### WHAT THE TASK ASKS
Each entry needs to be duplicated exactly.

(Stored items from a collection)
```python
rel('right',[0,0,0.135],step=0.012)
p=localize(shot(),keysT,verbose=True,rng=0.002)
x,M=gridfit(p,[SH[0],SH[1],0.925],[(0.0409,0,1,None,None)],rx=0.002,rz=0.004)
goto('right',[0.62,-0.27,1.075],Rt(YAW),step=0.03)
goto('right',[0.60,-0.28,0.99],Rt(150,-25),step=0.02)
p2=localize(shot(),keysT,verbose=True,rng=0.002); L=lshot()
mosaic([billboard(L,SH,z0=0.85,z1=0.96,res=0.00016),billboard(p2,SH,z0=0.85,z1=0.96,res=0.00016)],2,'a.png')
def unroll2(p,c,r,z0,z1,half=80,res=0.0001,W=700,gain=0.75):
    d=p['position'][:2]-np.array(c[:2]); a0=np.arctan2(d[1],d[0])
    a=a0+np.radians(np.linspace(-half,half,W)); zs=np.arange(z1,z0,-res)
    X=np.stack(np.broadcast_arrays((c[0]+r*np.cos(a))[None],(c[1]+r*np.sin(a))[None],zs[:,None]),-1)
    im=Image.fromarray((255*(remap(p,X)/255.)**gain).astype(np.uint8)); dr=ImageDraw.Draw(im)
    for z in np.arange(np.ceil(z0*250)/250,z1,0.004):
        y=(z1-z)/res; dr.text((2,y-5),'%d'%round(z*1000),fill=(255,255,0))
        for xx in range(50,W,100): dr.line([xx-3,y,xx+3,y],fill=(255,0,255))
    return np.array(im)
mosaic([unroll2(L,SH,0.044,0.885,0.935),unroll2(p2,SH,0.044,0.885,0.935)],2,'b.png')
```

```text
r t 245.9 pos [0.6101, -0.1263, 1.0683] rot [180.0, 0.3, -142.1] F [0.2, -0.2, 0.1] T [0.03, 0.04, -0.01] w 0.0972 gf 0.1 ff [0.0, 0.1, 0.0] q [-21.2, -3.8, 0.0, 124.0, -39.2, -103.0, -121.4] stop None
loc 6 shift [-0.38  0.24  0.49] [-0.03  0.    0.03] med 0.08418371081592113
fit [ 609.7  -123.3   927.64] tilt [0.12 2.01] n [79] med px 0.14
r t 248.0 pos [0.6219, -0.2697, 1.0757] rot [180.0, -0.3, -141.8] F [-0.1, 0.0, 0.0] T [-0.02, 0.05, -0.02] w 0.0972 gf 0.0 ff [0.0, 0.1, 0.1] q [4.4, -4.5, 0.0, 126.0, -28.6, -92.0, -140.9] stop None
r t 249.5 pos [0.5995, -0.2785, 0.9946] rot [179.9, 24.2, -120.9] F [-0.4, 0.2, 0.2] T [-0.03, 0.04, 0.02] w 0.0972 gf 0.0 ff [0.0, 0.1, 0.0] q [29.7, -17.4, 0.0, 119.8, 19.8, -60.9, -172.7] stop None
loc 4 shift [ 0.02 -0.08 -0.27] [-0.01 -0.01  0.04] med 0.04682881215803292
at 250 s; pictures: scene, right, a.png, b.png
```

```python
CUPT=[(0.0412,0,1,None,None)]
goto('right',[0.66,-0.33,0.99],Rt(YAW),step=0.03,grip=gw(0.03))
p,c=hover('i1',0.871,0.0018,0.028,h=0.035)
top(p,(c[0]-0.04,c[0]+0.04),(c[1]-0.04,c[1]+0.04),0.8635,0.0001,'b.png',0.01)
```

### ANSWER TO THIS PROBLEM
```python
rel('right',[0,0,0.135],step=0.012)
p=localize(shot(),keysT,verbose=True,rng=0.002)
x,M=gridfit(p,[SH[0],SH[1],0.925],[(0.0409,0,1,None,None)],rx=0.002,rz=0.004)
goto('right',[0.62,-0.27,1.075],Rt(YAW),step=0.03)
goto('right',[0.60,-0.28,0.99],Rt(150,-25),step=0.02)
p2=localize(shot(),keysT,verbose=True,rng=0.002); L=lshot()
mosaic([billboard(L,SH,z0=0.85,z1=0.96,res=0.00016),billboard(p2,SH,z0=0.85,z1=0.96,res=0.00016)],2,'a.png')
def unroll2(p,c,r,z0,z1,half=80,res=0.0001,W=700,gain=0.75):
    d=p['position'][:2]-np.array(c[:2]); a0=np.arctan2(d[1],d[0])
    a=a0+np.radians(np.linspace(-half,half,W)); zs=np.arange(z1,z0,-res)
    X=np.stack(np.broadcast_arrays((c[0]+r*np.cos(a))[None],(c[1]+r*np.sin(a))[None],zs[:,None]),-1)
    im=Image.fromarray((255*(remap(p,X)/255.)**gain).astype(np.uint8)); dr=ImageDraw.Draw(im)
    for z in np.arange(np.ceil(z0*250)/250,z1,0.004):
        y=(z1-z)/res; dr.text((2,y-5),'%d'%round(z*1000),fill=(255,255,0))
        for xx in range(50,W,100): dr.line([xx-3,y,xx+3,y],fill=(255,0,255))
    return np.array(im)
mosaic([unroll2(L,SH,0.044,0.885,0.935),unroll2(p2,SH,0.044,0.885,0.935)],2,'b.png')
```

```text
r t 245.9 pos [0.6101, -0.1263, 1.0683] rot [180.0, 0.3, -142.1] F [0.2, -0.2, 0.1] T [0.03, 0.04, -0.01] w 0.0972 gf 0.1 ff [0.0, 0.1, 0.0] q [-21.2, -3.8, 0.0, 124.0, -39.2, -103.0, -121.4] stop None
loc 6 shift [-0.38  0.24  0.49] [-0.03  0.    0.03] med 0.08418371081592113
fit [ 609.7  -123.3   927.64] tilt [0.12 2.01] n [79] med px 0.14
r t 248.0 pos [0.6219, -0.2697, 1.0757] rot [180.0, -0.3, -141.8] F [-0.1, 0.0, 0.0] T [-0.02, 0.05, -0.02] w 0.0972 gf 0.0 ff [0.0, 0.1, 0.1] q [4.4, -4.5, 0.0, 126.0, -28.6, -92.0, -140.9] stop None
r t 249.5 pos [0.5995, -0.2785, 0.9946] rot [179.9, 24.2, -120.9] F [-0.4, 0.2, 0.2] T [-0.03, 0.04, 0.02] w 0.0972 gf 0.0 ff [0.0, 0.1, 0.0] q [29.7, -17.4, 0.0, 119.8, 19.8, -60.9, -172.7] stop None
loc 4 shift [ 0.02 -0.08 -0.27] [-0.01 -0.01  0.04] med 0.04682881215803292
at 250 s; pictures: scene, right, a.png, b.png
```

```python
CUPT=[(0.0412,0,1,None,None)]
goto('right',[0.66,-0.33,0.99],Rt(YAW),step=0.03,grip=gw(0.03))
p,c=hover('i1',0.871,0.0018,0.028,h=0.035)
top(p,(c[0]-0.04,c[0]+0.04),(c[1]-0.04,c[1]+0.04),0.8635,0.0001,'b.png',0.01)
```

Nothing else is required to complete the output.